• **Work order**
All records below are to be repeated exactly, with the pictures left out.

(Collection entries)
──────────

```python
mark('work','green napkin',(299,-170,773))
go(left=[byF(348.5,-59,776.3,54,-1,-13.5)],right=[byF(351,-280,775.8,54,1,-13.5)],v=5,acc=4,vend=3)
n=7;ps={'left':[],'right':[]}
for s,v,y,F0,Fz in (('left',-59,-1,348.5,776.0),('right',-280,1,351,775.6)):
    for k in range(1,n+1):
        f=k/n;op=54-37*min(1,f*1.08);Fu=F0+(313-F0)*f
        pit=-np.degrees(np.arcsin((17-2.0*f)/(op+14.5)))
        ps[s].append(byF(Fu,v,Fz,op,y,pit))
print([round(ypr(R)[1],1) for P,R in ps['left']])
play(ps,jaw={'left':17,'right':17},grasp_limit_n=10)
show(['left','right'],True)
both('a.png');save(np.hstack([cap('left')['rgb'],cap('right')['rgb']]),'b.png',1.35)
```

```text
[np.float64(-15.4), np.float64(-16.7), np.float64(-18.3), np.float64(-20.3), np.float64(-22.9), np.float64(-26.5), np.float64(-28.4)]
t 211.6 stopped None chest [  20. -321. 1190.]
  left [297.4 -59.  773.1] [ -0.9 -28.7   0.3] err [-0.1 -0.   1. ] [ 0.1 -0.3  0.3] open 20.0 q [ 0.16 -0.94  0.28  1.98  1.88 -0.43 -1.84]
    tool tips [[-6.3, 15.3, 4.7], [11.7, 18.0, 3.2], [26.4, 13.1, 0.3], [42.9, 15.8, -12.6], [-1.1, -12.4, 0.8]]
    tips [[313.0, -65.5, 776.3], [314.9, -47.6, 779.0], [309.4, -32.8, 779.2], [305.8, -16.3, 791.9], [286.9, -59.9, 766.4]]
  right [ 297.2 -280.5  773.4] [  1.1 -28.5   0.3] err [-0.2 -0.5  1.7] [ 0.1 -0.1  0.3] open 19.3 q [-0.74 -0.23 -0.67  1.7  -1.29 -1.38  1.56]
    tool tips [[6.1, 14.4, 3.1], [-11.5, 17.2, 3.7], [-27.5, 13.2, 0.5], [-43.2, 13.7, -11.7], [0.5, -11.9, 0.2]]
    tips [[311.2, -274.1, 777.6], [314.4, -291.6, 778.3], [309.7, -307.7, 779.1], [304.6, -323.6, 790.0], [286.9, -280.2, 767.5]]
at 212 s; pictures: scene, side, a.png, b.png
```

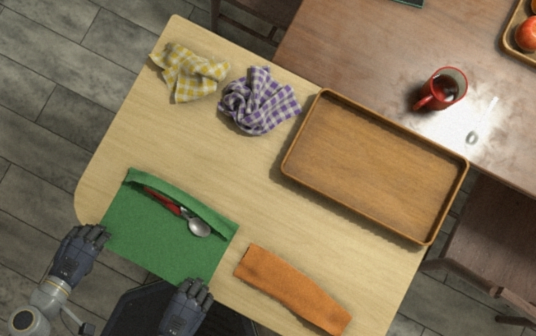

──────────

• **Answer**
```python
mark('work','green napkin',(299,-170,773))
go(left=[byF(348.5,-59,776.3,54,-1,-13.5)],right=[byF(351,-280,775.8,54,1,-13.5)],v=5,acc=4,vend=3)
n=7;ps={'left':[],'right':[]}
for s,v,y,F0,Fz in (('left',-59,-1,348.5,776.0),('right',-280,1,351,775.6)):
    for k in range(1,n+1):
        f=k/n;op=54-37*min(1,f*1.08);Fu=F0+(313-F0)*f
        pit=-np.degrees(np.arcsin((17-2.0*f)/(op+14.5)))
        ps[s].append(byF(Fu,v,Fz,op,y,pit))
print([round(ypr(R)[1],1) for P,R in ps['left']])
play(ps,jaw={'left':17,'right':17},grasp_limit_n=10)
show(['left','right'],True)
both('a.png');save(np.hstack([cap('left')['rgb'],cap('right')['rgb']]),'b.png',1.35)
```

```text
[np.float64(-15.4), np.float64(-16.7), np.float64(-18.3), np.float64(-20.3), np.float64(-22.9), np.float64(-26.5), np.float64(-28.4)]
t 211.6 stopped None chest [  20. -321. 1190.]
  left [297.4 -59.  773.1] [ -0.9 -28.7   0.3] err [-0.1 -0.   1. ] [ 0.1 -0.3  0.3] open 20.0 q [ 0.16 -0.94  0.28  1.98  1.88 -0.43 -1.84]
    tool tips [[-6.3, 15.3, 4.7], [11.7, 18.0, 3.2], [26.4, 13.1, 0.3], [42.9, 15.8, -12.6], [-1.1, -12.4, 0.8]]
    tips [[313.0, -65.5, 776.3], [314.9, -47.6, 779.0], [309.4, -32.8, 779.2], [305.8, -16.3, 791.9], [286.9, -59.9, 766.4]]
  right [ 297.2 -280.5  773.4] [  1.1 -28.5   0.3] err [-0.2 -0.5  1.7] [ 0.1 -0.1  0.3] open 19.3 q [-0.74 -0.23 -0.67  1.7  -1.29 -1.38  1.56]
    tool tips [[6.1, 14.4, 3.1], [-11.5, 17.2, 3.7], [-27.5, 13.2, 0.5], [-43.2, 13.7, -11.7], [0.5, -11.9, 0.2]]
    tips [[311.2, -274.1, 777.6], [314.4, -291.6, 778.3], [309.7, -307.7, 779.1], [304.6, -323.6, 790.0], [286.9, -280.2, 767.5]]
at 212 s; pictures: scene, side, a.png, b.png
```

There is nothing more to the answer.